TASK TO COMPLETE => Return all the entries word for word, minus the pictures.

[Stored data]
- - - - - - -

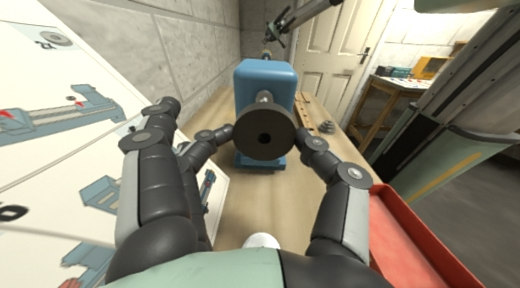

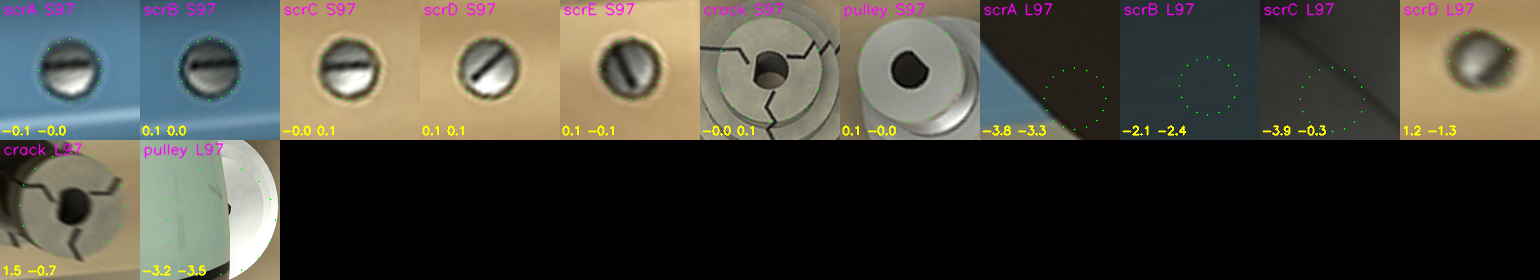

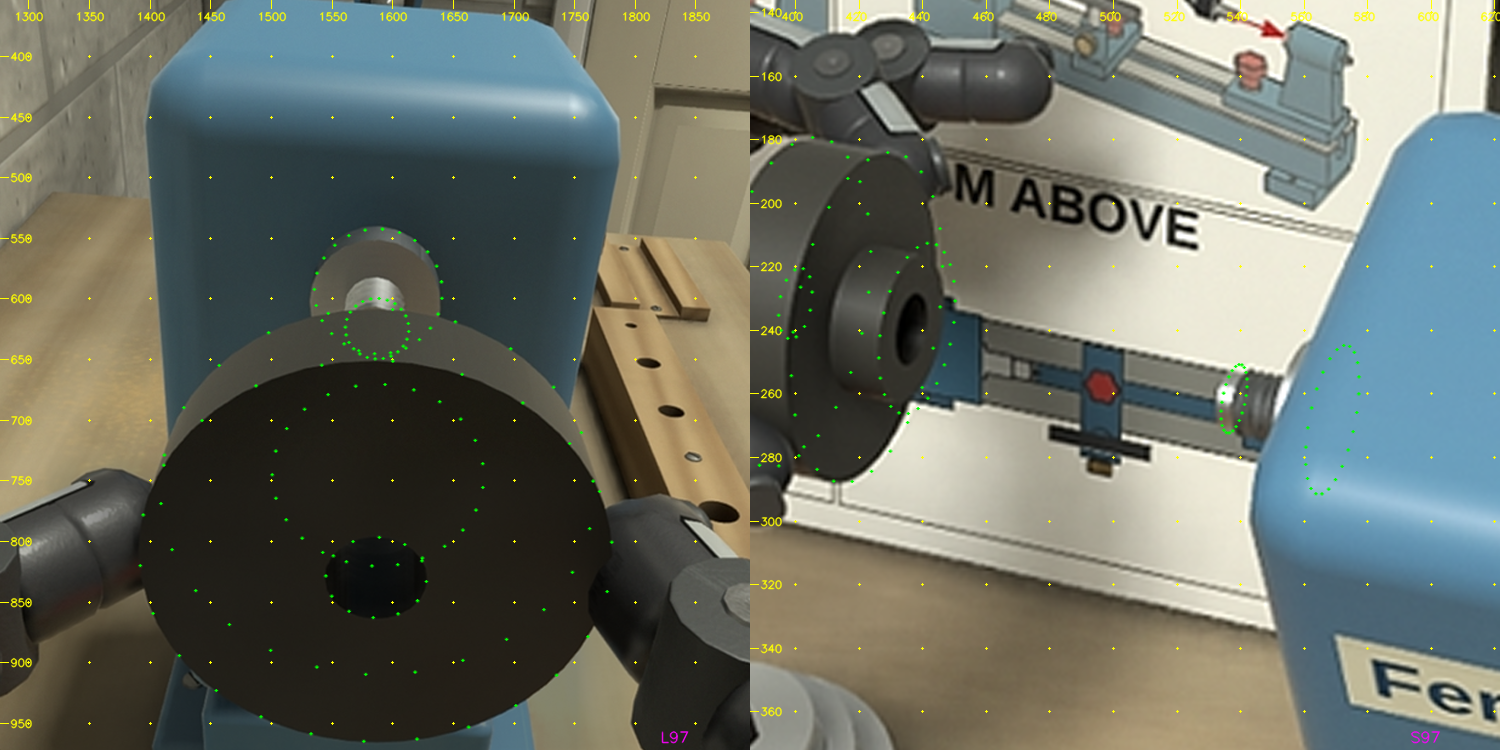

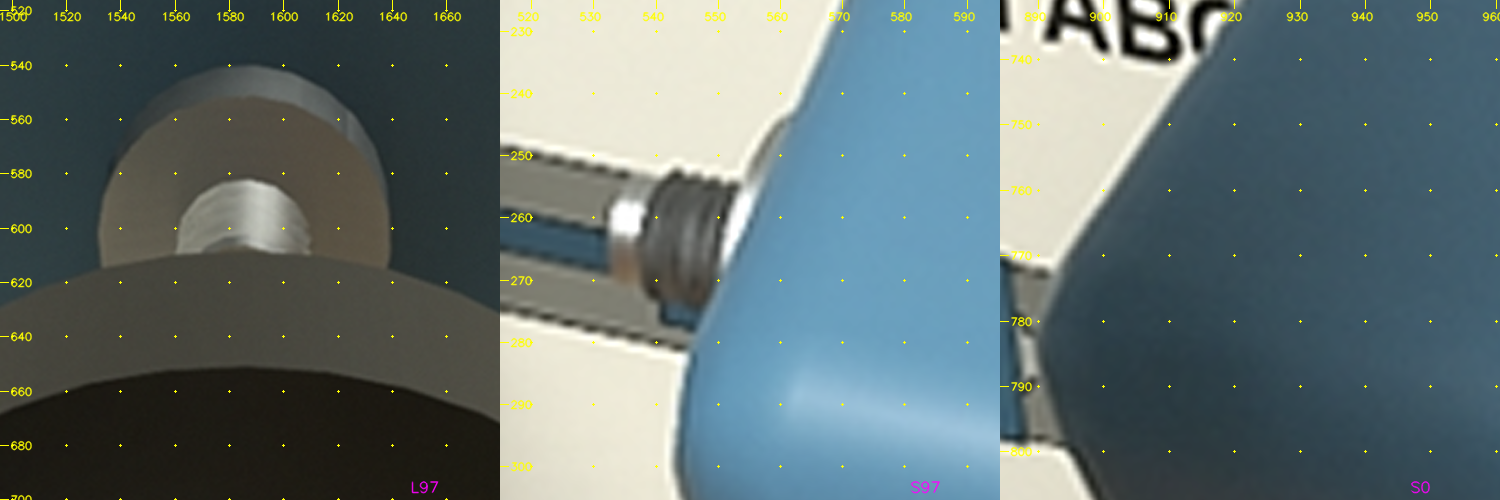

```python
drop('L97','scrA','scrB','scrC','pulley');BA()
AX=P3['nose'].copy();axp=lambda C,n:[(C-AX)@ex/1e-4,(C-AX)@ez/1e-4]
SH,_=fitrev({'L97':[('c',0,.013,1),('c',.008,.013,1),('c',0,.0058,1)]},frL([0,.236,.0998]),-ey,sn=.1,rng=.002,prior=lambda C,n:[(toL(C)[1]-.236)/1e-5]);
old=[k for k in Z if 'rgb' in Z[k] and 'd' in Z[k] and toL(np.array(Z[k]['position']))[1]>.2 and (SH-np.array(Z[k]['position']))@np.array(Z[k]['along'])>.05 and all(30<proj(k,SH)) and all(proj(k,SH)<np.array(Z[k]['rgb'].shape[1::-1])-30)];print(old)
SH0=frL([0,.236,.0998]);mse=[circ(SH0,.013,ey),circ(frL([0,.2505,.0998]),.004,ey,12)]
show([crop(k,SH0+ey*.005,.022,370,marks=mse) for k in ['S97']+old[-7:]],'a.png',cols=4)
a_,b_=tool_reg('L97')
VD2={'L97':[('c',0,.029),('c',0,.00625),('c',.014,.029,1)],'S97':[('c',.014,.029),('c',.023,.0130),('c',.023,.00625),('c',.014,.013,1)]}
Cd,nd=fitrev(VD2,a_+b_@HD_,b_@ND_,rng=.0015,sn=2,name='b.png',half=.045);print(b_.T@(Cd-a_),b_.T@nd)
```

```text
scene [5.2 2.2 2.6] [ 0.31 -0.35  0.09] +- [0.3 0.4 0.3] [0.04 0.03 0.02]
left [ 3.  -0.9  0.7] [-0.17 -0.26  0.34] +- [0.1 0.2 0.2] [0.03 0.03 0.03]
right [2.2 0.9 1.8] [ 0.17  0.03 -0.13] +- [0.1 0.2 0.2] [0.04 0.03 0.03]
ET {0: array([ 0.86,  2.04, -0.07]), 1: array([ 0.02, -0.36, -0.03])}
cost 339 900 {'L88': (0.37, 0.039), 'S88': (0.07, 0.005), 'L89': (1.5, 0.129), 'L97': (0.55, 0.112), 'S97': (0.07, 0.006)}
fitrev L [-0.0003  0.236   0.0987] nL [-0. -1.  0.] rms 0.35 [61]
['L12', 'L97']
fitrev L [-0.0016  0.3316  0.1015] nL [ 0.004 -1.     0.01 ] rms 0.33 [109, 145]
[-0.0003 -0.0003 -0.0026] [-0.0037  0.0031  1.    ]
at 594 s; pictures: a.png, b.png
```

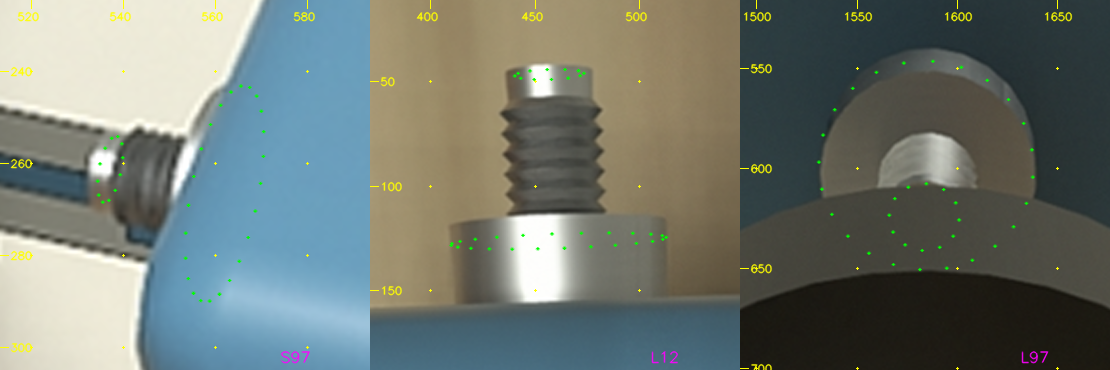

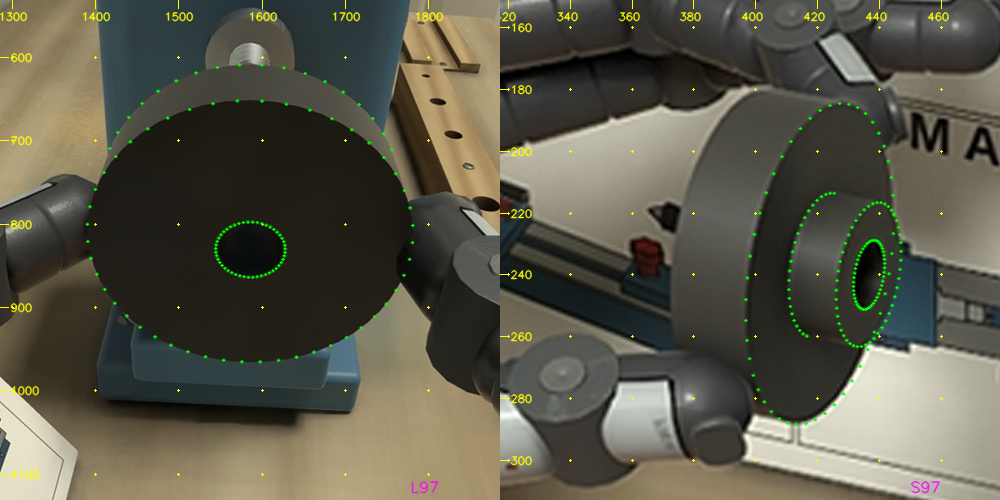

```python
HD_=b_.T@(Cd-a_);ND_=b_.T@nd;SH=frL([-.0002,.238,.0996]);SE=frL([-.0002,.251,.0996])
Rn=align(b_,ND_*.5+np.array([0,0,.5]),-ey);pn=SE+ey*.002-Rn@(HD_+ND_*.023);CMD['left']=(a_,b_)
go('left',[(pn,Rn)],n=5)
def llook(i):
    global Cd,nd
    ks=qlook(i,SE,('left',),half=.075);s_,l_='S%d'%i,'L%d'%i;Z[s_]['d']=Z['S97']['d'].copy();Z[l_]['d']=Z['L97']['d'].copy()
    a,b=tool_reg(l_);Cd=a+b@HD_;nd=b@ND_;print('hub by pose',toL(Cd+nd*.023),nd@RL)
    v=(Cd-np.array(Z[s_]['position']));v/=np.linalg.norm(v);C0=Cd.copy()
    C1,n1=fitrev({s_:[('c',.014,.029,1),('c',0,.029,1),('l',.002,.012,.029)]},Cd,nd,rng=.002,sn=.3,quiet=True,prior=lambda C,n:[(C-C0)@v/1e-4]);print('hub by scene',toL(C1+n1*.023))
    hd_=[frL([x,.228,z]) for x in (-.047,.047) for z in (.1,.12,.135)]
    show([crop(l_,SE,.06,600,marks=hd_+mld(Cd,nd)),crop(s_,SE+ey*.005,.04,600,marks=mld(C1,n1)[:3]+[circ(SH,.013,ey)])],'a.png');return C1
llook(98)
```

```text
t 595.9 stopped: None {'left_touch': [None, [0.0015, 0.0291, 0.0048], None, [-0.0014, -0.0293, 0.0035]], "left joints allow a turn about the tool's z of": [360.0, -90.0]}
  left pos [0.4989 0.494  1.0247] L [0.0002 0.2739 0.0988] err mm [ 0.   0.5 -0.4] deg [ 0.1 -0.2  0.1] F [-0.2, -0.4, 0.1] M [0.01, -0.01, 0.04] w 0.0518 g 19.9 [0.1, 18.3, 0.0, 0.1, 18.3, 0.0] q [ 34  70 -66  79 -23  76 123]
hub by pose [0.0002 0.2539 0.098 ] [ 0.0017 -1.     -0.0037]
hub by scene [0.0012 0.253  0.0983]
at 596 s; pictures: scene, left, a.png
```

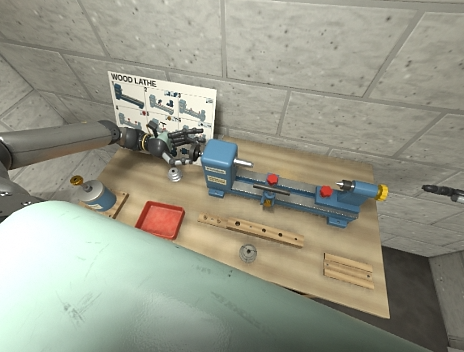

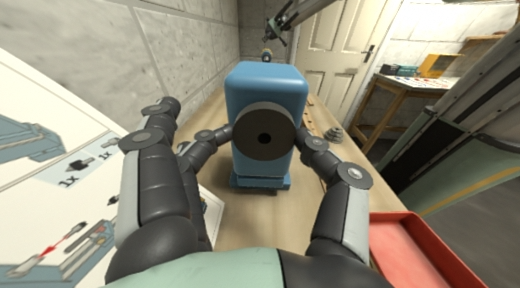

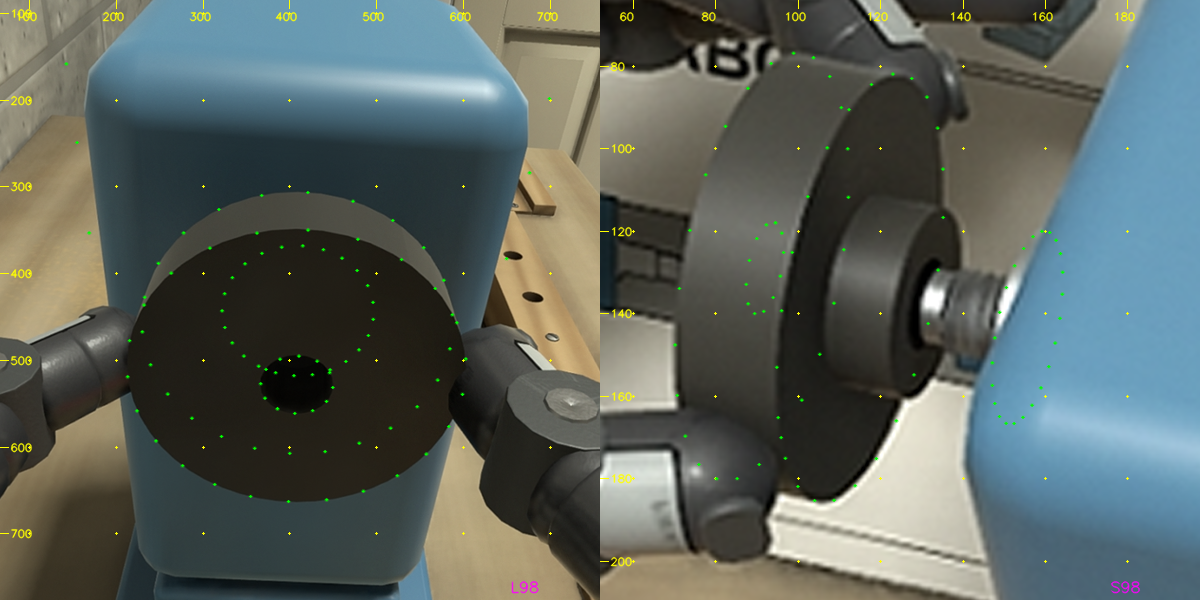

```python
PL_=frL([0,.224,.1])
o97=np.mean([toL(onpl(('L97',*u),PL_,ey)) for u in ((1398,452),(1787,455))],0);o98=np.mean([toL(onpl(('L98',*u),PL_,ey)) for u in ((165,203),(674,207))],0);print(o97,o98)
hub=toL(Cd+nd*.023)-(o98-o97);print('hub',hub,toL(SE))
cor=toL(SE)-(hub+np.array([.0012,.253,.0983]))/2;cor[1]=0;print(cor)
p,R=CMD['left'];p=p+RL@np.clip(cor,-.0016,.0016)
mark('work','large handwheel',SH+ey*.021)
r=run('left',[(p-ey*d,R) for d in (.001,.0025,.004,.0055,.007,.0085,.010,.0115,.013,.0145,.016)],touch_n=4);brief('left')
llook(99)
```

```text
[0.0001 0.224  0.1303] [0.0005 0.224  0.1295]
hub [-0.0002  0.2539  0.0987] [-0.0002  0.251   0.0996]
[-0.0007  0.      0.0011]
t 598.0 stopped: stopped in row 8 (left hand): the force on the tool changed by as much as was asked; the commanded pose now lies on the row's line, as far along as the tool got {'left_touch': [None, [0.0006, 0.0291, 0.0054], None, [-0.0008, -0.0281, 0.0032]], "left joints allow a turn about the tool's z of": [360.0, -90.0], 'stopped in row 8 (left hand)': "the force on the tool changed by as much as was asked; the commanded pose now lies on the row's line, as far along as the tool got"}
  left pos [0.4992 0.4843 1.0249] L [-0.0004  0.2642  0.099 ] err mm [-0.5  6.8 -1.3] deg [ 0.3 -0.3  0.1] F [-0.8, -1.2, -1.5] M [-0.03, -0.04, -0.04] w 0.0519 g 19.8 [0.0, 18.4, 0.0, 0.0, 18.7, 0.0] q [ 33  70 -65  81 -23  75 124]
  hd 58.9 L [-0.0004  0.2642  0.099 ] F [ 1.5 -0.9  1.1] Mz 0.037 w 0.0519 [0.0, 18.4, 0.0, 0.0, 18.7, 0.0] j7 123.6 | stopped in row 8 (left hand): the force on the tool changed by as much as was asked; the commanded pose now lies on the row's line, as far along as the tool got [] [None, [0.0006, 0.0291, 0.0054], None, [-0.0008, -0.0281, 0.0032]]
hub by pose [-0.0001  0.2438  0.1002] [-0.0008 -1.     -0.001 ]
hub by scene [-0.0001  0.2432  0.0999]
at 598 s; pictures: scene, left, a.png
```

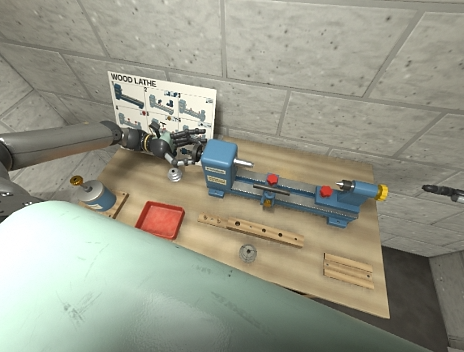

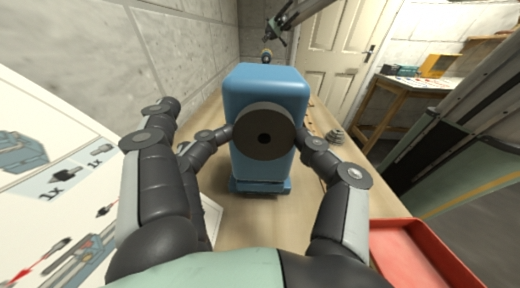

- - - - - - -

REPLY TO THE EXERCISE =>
```python
drop('L97','scrA','scrB','scrC','pulley');BA()
AX=P3['nose'].copy();axp=lambda C,n:[(C-AX)@ex/1e-4,(C-AX)@ez/1e-4]
SH,_=fitrev({'L97':[('c',0,.013,1),('c',.008,.013,1),('c',0,.0058,1)]},frL([0,.236,.0998]),-ey,sn=.1,rng=.002,prior=lambda C,n:[(toL(C)[1]-.236)/1e-5]);
old=[k for k in Z if 'rgb' in Z[k] and 'd' in Z[k] and toL(np.array(Z[k]['position']))[1]>.2 and (SH-np.array(Z[k]['position']))@np.array(Z[k]['along'])>.05 and all(30<proj(k,SH)) and all(proj(k,SH)<np.array(Z[k]['rgb'].shape[1::-1])-30)];print(old)
SH0=frL([0,.236,.0998]);mse=[circ(SH0,.013,ey),circ(frL([0,.2505,.0998]),.004,ey,12)]
show([crop(k,SH0+ey*.005,.022,370,marks=mse) for k in ['S97']+old[-7:]],'a.png',cols=4)
a_,b_=tool_reg('L97')
VD2={'L97':[('c',0,.029),('c',0,.00625),('c',.014,.029,1)],'S97':[('c',.014,.029),('c',.023,.0130),('c',.023,.00625),('c',.014,.013,1)]}
Cd,nd=fitrev(VD2,a_+b_@HD_,b_@ND_,rng=.0015,sn=2,name='b.png',half=.045);print(b_.T@(Cd-a_),b_.T@nd)
```

```text
scene [5.2 2.2 2.6] [ 0.31 -0.35  0.09] +- [0.3 0.4 0.3] [0.04 0.03 0.02]
left [ 3.  -0.9  0.7] [-0.17 -0.26  0.34] +- [0.1 0.2 0.2] [0.03 0.03 0.03]
right [2.2 0.9 1.8] [ 0.17  0.03 -0.13] +- [0.1 0.2 0.2] [0.04 0.03 0.03]
ET {0: array([ 0.86,  2.04, -0.07]), 1: array([ 0.02, -0.36, -0.03])}
cost 339 900 {'L88': (0.37, 0.039), 'S88': (0.07, 0.005), 'L89': (1.5, 0.129), 'L97': (0.55, 0.112), 'S97': (0.07, 0.006)}
fitrev L [-0.0003  0.236   0.0987] nL [-0. -1.  0.] rms 0.35 [61]
['L12', 'L97']
fitrev L [-0.0016  0.3316  0.1015] nL [ 0.004 -1.     0.01 ] rms 0.33 [109, 145]
[-0.0003 -0.0003 -0.0026] [-0.0037  0.0031  1.    ]
at 594 s; pictures: a.png, b.png
```



```python
HD_=b_.T@(Cd-a_);ND_=b_.T@nd;SH=frL([-.0002,.238,.0996]);SE=frL([-.0002,.251,.0996])
Rn=align(b_,ND_*.5+np.array([0,0,.5]),-ey);pn=SE+ey*.002-Rn@(HD_+ND_*.023);CMD['left']=(a_,b_)
go('left',[(pn,Rn)],n=5)
def llook(i):
    global Cd,nd
    ks=qlook(i,SE,('left',),half=.075);s_,l_='S%d'%i,'L%d'%i;Z[s_]['d']=Z['S97']['d'].copy();Z[l_]['d']=Z['L97']['d'].copy()
    a,b=tool_reg(l_);Cd=a+b@HD_;nd=b@ND_;print('hub by pose',toL(Cd+nd*.023),nd@RL)
    v=(Cd-np.array(Z[s_]['position']));v/=np.linalg.norm(v);C0=Cd.copy()
    C1,n1=fitrev({s_:[('c',.014,.029,1),('c',0,.029,1),('l',.002,.012,.029)]},Cd,nd,rng=.002,sn=.3,quiet=True,prior=lambda C,n:[(C-C0)@v/1e-4]);print('hub by scene',toL(C1+n1*.023))
    hd_=[frL([x,.228,z]) for x in (-.047,.047) for z in (.1,.12,.135)]
    show([crop(l_,SE,.06,600,marks=hd_+mld(Cd,nd)),crop(s_,SE+ey*.005,.04,600,marks=mld(C1,n1)[:3]+[circ(SH,.013,ey)])],'a.png');return C1
llook(98)
```

```text
t 595.9 stopped: None {'left_touch': [None, [0.0015, 0.0291, 0.0048], None, [-0.0014, -0.0293, 0.0035]], "left joints allow a turn about the tool's z of": [360.0, -90.0]}
  left pos [0.4989 0.494  1.0247] L [0.0002 0.2739 0.0988] err mm [ 0.   0.5 -0.4] deg [ 0.1 -0.2  0.1] F [-0.2, -0.4, 0.1] M [0.01, -0.01, 0.04] w 0.0518 g 19.9 [0.1, 18.3, 0.0, 0.1, 18.3, 0.0] q [ 34  70 -66  79 -23  76 123]
hub by pose [0.0002 0.2539 0.098 ] [ 0.0017 -1.     -0.0037]
hub by scene [0.0012 0.253  0.0983]
at 596 s; pictures: scene, left, a.png
```




```python
PL_=frL([0,.224,.1])
o97=np.mean([toL(onpl(('L97',*u),PL_,ey)) for u in ((1398,452),(1787,455))],0);o98=np.mean([toL(onpl(('L98',*u),PL_,ey)) for u in ((165,203),(674,207))],0);print(o97,o98)
hub=toL(Cd+nd*.023)-(o98-o97);print('hub',hub,toL(SE))
cor=toL(SE)-(hub+np.array([.0012,.253,.0983]))/2;cor[1]=0;print(cor)
p,R=CMD['left'];p=p+RL@np.clip(cor,-.0016,.0016)
mark('work','large handwheel',SH+ey*.021)
r=run('left',[(p-ey*d,R) for d in (.001,.0025,.004,.0055,.007,.0085,.010,.0115,.013,.0145,.016)],touch_n=4);brief('left')
llook(99)
```

```text
[0.0001 0.224  0.1303] [0.0005 0.224  0.1295]
hub [-0.0002  0.2539  0.0987] [-0.0002  0.251   0.0996]
[-0.0007  0.      0.0011]
t 598.0 stopped: stopped in row 8 (left hand): the force on the tool changed by as much as was asked; the commanded pose now lies on the row's line, as far along as the tool got {'left_touch': [None, [0.0006, 0.0291, 0.0054], None, [-0.0008, -0.0281, 0.0032]], "left joints allow a turn about the tool's z of": [360.0, -90.0], 'stopped in row 8 (left hand)': "the force on the tool changed by as much as was asked; the commanded pose now lies on the row's line, as far along as the tool got"}
  left pos [0.4992 0.4843 1.0249] L [-0.0004  0.2642  0.099 ] err mm [-0.5  6.8 -1.3] deg [ 0.3 -0.3  0.1] F [-0.8, -1.2, -1.5] M [-0.03, -0.04, -0.04] w 0.0519 g 19.8 [0.0, 18.4, 0.0, 0.0, 18.7, 0.0] q [ 33  70 -65  81 -23  75 124]
  hd 58.9 L [-0.0004  0.2642  0.099 ] F [ 1.5 -0.9  1.1] Mz 0.037 w 0.0519 [0.0, 18.4, 0.0, 0.0, 18.7, 0.0] j7 123.6 | stopped in row 8 (left hand): the force on the tool changed by as much as was asked; the commanded pose now lies on the row's line, as far along as the tool got [] [None, [0.0006, 0.0291, 0.0054], None, [-0.0008, -0.0281, 0.0032]]
hub by pose [-0.0001  0.2438  0.1002] [-0.0008 -1.     -0.001 ]
hub by scene [-0.0001  0.2432  0.0999]
at 598 s; pictures: scene, left, a.png
```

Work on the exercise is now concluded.